Why Backlog Grooming Matters

A backlog that isn’t regularly groomed becomes a liability rather than an asset:

  • Items that were prioritized months ago may no longer reflect current product direction
  • Items at the top of the backlog may be vague or missing acceptance criteria, causing sprint planning to stall
  • The backlog may be cluttered with items that were added speculatively and have never been prioritized seriously
  • Estimates may be outdated as the team’s understanding of the product and codebase has evolved

Sprint planning is only as efficient as the backlog it draws from. Teams with well-groomed backlogs can complete sprint planning in an hour; teams with poorly maintained backlogs spend much of sprint planning on clarification and estimation that should have been done earlier.

What Happens During Backlog Grooming

Reviewing New Items

Items that have been added since the last grooming session are reviewed for relevance, placed in appropriate priority position, and given enough description to be understood by the team. Large new items are identified as epics and broken into smaller stories.

Refining Near-Term Items

Items likely to be pulled into the next two to three sprints receive detailed attention: acceptance criteria are written or refined, designs are attached, technical questions are resolved, and estimates are confirmed or updated. The goal is to ensure these items meet the team’s Definition of Ready — they should be fully ready to enter sprint planning without significant clarification needed.

Splitting Overly Large Items

Stories that are too large to fit in a sprint (typically those estimated at 13+ story points) are split into smaller, independently deliverable pieces. Well-split stories preserve the user value of the original while making the work estimable and sprint-plannable.

Removing Stale Items

Items that are no longer relevant — features that were superseded, bugs that resolved themselves, research spikes whose insights have been incorporated elsewhere — are removed. A backlog that carries the accumulated weight of years of additions without regular pruning becomes unwieldy.

Reprioritizing the Order

As new information arrives — customer research, competitive moves, stakeholder feedback, technical discoveries — priorities shift. Grooming sessions provide the opportunity to reorder the backlog to reflect current best judgment about what’s most important.

Updating Estimates

As the team learns more about the codebase and domain, earlier estimates may become less accurate. Grooming provides the opportunity to update estimates — particularly for items that have moved up in priority since their initial rough sizing.

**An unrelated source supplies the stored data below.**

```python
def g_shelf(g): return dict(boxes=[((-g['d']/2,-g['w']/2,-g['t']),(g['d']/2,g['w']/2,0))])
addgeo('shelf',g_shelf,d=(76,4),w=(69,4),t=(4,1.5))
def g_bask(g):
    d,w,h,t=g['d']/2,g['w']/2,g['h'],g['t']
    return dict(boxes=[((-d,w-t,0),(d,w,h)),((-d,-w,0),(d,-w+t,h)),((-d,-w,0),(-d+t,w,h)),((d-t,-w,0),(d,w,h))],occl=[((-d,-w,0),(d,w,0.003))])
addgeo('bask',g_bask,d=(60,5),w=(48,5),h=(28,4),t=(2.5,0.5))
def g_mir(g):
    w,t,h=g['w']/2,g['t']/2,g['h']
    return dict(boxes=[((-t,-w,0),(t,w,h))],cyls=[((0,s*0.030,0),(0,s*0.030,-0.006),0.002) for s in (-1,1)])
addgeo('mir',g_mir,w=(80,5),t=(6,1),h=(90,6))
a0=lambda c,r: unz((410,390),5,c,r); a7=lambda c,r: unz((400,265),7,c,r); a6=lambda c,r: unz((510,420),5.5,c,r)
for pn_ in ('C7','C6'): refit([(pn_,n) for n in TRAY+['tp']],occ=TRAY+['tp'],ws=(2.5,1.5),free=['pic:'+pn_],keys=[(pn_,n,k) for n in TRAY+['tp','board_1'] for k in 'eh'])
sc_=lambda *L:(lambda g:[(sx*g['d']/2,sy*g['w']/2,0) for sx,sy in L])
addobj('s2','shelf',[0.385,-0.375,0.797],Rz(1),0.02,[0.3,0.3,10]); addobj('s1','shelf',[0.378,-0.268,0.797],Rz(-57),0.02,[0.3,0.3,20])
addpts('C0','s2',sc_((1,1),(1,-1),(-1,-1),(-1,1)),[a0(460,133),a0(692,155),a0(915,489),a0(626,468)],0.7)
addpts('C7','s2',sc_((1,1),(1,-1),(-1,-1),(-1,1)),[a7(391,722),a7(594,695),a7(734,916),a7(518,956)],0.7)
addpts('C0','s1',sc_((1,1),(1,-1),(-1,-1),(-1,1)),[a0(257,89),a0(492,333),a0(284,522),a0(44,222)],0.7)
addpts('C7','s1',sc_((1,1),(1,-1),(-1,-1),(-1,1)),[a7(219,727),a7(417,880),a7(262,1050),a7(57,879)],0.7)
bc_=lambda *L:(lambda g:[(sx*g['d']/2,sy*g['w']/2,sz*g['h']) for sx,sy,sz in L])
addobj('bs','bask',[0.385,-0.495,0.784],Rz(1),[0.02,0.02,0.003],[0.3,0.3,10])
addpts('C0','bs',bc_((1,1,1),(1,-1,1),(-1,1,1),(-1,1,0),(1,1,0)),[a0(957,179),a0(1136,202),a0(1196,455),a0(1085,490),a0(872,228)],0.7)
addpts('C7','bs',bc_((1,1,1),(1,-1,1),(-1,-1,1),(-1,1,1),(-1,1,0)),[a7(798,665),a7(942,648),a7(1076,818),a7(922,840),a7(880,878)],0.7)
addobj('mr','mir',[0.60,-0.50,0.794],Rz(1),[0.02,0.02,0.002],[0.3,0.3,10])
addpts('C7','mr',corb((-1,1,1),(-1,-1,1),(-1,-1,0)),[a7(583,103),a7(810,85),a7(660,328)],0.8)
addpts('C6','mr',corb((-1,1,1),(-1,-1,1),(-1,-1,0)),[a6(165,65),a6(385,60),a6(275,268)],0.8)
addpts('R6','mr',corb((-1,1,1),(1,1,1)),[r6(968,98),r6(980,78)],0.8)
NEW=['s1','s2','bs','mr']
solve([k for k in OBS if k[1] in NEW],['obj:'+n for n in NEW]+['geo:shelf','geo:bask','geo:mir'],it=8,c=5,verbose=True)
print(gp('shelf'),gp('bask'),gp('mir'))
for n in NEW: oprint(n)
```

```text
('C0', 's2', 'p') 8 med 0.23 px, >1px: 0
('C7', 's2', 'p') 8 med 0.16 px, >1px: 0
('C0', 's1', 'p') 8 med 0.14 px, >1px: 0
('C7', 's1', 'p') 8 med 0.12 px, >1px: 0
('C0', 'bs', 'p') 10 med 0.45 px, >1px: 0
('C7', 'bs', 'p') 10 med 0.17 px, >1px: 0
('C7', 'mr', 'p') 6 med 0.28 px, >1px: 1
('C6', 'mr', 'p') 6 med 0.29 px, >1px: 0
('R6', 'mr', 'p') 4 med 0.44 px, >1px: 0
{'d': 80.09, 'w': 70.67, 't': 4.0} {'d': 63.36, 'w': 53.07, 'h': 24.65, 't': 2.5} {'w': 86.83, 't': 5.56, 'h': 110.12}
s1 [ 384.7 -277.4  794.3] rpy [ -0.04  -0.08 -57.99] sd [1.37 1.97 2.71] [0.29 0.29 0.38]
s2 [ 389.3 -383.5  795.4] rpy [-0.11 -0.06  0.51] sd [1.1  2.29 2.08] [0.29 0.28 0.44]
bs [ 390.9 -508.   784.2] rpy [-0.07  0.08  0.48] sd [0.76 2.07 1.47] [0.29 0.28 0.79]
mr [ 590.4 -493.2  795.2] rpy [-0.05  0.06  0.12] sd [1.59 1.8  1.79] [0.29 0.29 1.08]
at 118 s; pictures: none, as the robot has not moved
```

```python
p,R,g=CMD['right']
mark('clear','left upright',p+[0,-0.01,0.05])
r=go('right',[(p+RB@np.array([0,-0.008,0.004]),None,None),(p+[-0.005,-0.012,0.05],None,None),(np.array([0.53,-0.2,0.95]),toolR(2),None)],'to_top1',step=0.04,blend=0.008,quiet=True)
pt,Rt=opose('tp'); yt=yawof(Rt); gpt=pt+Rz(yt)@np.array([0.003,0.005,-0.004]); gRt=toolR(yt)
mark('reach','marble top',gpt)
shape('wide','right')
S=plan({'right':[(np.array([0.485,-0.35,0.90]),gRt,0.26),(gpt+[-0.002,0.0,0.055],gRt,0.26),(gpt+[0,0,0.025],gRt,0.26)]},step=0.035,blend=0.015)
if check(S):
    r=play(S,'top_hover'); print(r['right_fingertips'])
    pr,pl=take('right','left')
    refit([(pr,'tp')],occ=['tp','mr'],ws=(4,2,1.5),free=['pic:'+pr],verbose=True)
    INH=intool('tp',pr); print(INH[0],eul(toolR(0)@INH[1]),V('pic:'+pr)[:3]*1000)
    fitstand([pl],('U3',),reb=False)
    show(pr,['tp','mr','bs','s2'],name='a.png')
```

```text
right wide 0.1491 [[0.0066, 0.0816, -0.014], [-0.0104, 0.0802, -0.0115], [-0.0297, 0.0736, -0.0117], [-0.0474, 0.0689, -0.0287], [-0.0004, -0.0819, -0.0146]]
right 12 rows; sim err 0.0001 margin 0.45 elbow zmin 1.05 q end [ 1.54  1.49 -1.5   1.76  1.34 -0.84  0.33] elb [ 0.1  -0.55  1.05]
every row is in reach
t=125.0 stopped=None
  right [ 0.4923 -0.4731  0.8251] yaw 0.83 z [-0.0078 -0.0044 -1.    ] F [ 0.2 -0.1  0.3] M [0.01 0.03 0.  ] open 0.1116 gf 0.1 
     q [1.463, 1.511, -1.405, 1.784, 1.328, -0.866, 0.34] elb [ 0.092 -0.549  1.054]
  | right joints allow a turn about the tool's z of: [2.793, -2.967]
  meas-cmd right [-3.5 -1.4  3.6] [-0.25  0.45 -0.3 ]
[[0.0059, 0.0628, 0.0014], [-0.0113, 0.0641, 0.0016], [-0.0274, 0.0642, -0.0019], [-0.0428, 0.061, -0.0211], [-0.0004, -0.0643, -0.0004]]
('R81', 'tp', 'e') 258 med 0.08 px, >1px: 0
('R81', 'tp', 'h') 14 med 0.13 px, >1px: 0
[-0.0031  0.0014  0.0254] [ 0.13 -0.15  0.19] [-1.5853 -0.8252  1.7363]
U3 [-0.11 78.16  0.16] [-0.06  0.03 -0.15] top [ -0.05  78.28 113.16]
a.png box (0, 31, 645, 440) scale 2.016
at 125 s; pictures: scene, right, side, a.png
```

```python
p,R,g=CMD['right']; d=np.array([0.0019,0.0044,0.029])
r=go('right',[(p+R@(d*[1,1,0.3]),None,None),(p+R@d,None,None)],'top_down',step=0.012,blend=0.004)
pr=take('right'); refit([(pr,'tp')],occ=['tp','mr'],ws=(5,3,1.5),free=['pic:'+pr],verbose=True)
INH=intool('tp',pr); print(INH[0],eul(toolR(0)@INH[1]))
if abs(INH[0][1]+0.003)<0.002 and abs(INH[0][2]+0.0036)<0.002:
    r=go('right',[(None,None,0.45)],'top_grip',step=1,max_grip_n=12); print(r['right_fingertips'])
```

Who Attends Backlog Grooming?

Product owner/product manager: Drives the session, explains context, answers business questions, and makes prioritization decisions.

Development team: Provides technical feedback, flags complexity, raises feasibility questions, and updates estimates.

Scrum master: Facilitates the session and helps the team stay focused on the refinement goals.

UX designer: Participates for items that require design input; can present designs for review and approval.

The session should be small enough to have a focused conversation — typically the core Scrum team plus any subject matter experts needed for specific items.

Key Takeaways

Backlog grooming is the maintenance work that keeps the product development system running smoothly. Teams that invest in regular, well-run grooming sessions run more efficient sprint planning, start sprints with clear and actionable work items, and maintain a backlog that genuinely reflects current product priorities rather than historical additions. The small investment of 10% of sprint capacity in grooming consistently produces a large return in sprint planning efficiency and development team focus.